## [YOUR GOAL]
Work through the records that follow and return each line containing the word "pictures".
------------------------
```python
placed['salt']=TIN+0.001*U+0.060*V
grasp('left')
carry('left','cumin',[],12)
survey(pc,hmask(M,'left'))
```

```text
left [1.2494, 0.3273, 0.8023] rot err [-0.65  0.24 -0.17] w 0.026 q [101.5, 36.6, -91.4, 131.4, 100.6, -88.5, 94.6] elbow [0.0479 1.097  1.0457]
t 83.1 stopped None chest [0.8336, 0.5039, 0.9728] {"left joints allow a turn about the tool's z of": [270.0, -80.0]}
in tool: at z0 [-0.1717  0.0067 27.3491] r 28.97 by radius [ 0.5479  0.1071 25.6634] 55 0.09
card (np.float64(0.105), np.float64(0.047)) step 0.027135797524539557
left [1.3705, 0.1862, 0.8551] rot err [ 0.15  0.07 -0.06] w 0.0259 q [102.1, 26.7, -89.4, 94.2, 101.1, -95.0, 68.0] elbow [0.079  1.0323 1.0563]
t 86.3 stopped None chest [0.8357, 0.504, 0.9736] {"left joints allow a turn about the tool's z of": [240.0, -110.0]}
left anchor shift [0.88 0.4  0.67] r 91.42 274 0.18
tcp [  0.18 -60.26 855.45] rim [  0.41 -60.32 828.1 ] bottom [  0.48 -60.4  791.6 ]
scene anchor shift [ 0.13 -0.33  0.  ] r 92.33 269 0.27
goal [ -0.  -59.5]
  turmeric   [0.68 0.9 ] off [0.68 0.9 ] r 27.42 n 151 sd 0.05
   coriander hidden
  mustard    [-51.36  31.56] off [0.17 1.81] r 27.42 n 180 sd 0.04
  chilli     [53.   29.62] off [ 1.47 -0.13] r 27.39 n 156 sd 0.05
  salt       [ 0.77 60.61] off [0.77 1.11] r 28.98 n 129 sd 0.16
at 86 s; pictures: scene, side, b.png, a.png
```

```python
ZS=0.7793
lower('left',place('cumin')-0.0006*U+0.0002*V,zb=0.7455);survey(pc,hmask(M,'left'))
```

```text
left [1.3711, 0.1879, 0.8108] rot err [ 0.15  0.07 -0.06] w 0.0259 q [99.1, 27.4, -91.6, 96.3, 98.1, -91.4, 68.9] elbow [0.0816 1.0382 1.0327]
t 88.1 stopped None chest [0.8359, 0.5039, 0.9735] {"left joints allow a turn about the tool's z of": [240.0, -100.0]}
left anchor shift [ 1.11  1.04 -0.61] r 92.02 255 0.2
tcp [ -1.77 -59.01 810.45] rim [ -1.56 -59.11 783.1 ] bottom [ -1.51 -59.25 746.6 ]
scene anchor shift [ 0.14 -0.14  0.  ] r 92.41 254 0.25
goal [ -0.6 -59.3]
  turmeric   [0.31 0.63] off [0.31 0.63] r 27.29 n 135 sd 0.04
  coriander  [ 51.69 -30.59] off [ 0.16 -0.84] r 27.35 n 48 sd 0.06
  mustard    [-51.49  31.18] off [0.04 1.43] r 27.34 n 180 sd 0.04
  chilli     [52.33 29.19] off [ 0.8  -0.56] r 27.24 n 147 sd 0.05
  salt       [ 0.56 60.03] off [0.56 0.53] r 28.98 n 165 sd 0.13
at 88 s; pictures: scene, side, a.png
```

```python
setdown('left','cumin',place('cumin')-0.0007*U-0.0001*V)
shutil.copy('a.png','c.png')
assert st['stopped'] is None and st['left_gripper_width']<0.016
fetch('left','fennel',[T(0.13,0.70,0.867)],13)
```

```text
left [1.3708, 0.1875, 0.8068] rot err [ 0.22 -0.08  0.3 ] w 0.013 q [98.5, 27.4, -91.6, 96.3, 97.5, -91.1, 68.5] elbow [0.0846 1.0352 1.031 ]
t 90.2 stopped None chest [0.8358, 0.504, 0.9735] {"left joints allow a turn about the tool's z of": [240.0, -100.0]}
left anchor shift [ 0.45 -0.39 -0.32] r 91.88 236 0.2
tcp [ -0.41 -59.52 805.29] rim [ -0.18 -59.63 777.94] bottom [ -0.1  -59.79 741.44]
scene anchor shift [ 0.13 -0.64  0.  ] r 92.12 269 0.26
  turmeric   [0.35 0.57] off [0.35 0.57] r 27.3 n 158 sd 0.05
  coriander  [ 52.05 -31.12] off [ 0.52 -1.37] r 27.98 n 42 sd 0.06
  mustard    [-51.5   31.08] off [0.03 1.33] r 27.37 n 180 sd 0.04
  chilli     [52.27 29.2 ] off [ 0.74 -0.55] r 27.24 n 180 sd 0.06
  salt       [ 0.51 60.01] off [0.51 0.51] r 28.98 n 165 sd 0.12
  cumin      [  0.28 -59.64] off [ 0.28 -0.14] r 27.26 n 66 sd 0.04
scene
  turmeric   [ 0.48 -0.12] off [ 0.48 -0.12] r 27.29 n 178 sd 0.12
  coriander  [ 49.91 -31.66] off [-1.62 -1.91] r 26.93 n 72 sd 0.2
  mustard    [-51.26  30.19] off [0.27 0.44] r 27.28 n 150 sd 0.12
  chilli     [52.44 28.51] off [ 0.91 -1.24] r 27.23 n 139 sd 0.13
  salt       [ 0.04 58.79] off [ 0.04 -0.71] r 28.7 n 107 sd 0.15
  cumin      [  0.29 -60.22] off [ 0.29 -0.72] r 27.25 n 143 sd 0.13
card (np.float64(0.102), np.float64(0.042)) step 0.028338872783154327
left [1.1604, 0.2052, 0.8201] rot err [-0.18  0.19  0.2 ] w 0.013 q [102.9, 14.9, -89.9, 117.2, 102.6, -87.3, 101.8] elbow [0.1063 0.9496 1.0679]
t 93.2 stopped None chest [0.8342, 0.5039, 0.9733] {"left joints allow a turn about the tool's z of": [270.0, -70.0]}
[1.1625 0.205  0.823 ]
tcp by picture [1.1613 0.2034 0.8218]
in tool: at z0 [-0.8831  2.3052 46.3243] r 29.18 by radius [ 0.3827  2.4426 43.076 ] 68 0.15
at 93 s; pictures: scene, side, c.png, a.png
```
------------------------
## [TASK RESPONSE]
at 86 s; pictures: scene, side, b.png, a.png
at 88 s; pictures: scene, side, a.png
at 93 s; pictures: scene, side, c.png, a.png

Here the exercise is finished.